The government should also step up its propaganda efforts, using less rigid slogans and providing more guidance showing the benefits of having children. By using various media, they can highlight the emotional benefits, the difficulties an elderly population will face without children to take care of them, more favorable views on marriage and an increased sense of male familial responsibility, among other things. The aim is to strengthen propagation and increase popularization of policies that support childbirth and help families fully utilize the aid at their disposal.
The decision to have children is multifaceted and therefore solutions require a comprehensive and coordinated policy approach utilizing business, society and governmental actors. A strong top-down design that includes cash subsidies, increased parental leave and development of a childcare system in line with education and housing policies is a necessity. Incentives such as tax breaks for companies that run childcare services can be used to encourage business involvement.
These policies also need to be correctly aimed at relevant demographics. Some families in China would benefit from the maximization of policy dividends through shared parental leave, while internal migrants would see better results from household registration reform. At the same time, different regions should introduce locally-tailored reforms.
The motivations behind these changes have to be scientific in nature and come from a long-term perspective. It is key that all policies are researched and tested before being implemented, pilot schemes are used, policy makers are cognizant of the long-term impact of different policy options and that they avoid deliberate focus on short-term results. For example, instead of choosing to punish companies for the unfair treatment of new mothers—which often leads to businesses avoiding employing women altogether—it is better to provide organizations with flexibility and reward those better at protecting women’s rights.

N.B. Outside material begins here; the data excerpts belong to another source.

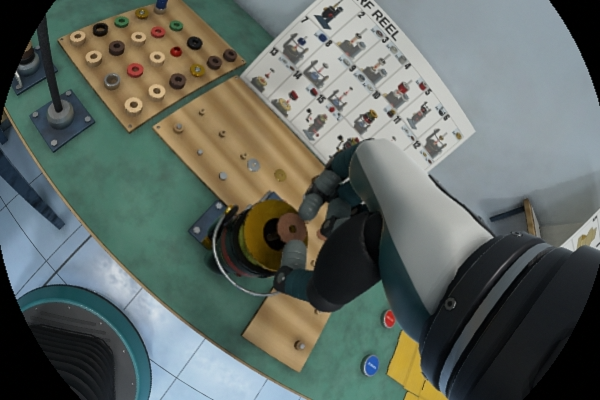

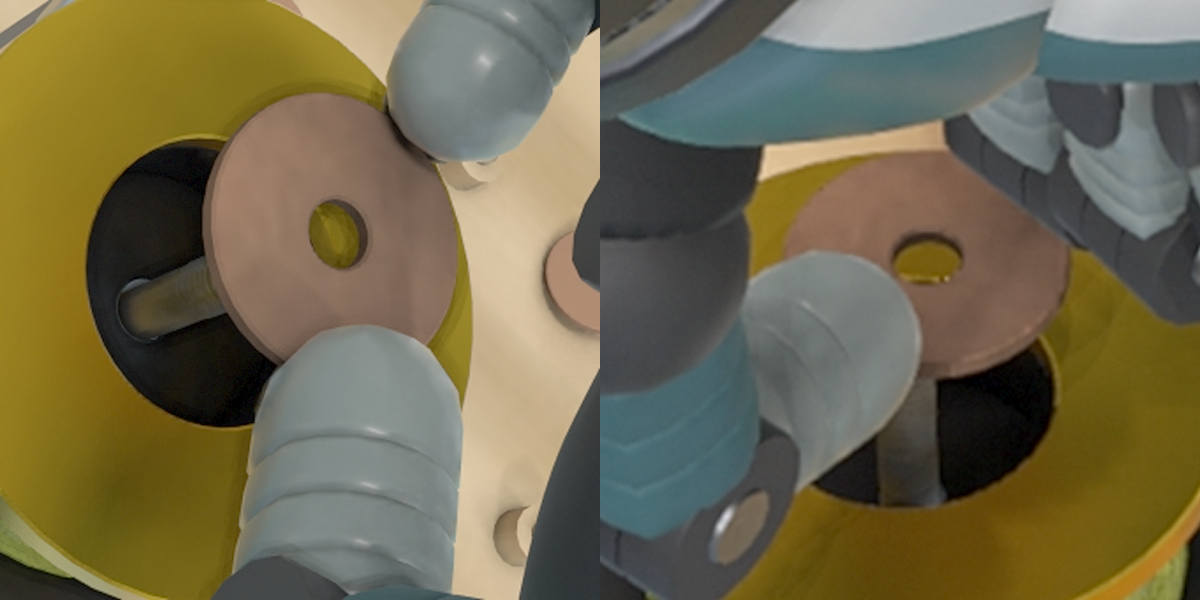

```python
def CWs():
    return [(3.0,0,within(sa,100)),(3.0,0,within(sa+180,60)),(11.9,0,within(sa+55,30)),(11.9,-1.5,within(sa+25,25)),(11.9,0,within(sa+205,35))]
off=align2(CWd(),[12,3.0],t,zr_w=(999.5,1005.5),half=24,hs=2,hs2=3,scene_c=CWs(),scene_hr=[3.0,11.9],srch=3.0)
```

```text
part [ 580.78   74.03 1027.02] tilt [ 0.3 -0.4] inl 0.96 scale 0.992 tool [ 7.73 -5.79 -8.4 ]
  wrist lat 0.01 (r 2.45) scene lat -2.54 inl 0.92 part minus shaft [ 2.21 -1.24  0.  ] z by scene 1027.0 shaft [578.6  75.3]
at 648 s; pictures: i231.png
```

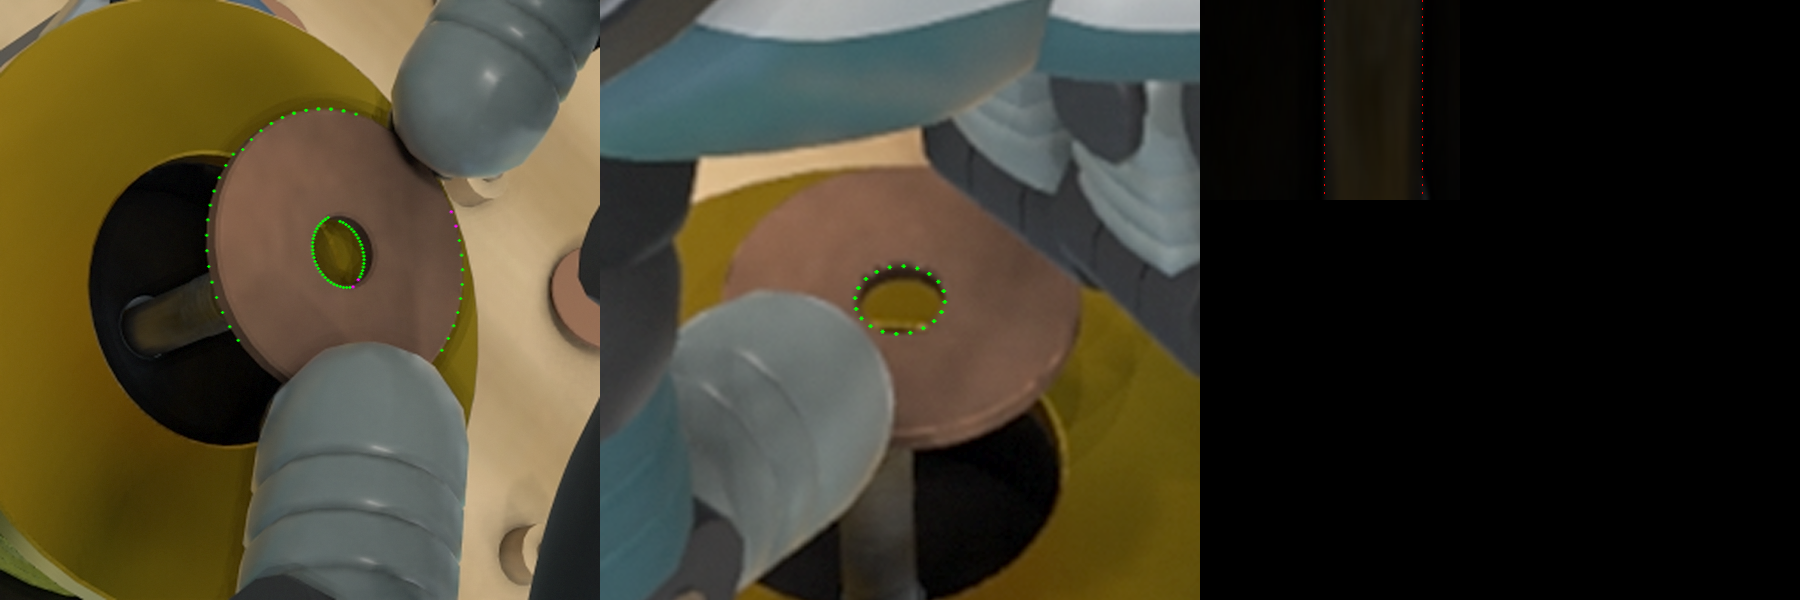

Promoting fertility and increasing fertility rates is hard, long-term and requires ongoing commitment. China’s one-child policy is deeply rooted in the country’s psyche and the fertility rate has remained low for a significant period of time, making any change a massive challenge. China needs to be prepared to fight a long-term battle and wait for policies to take effect before abandoning them. For starters, the country needs to move away from a focus on massive growth and take the first steps towards stopping fertility rates from continuing their decline.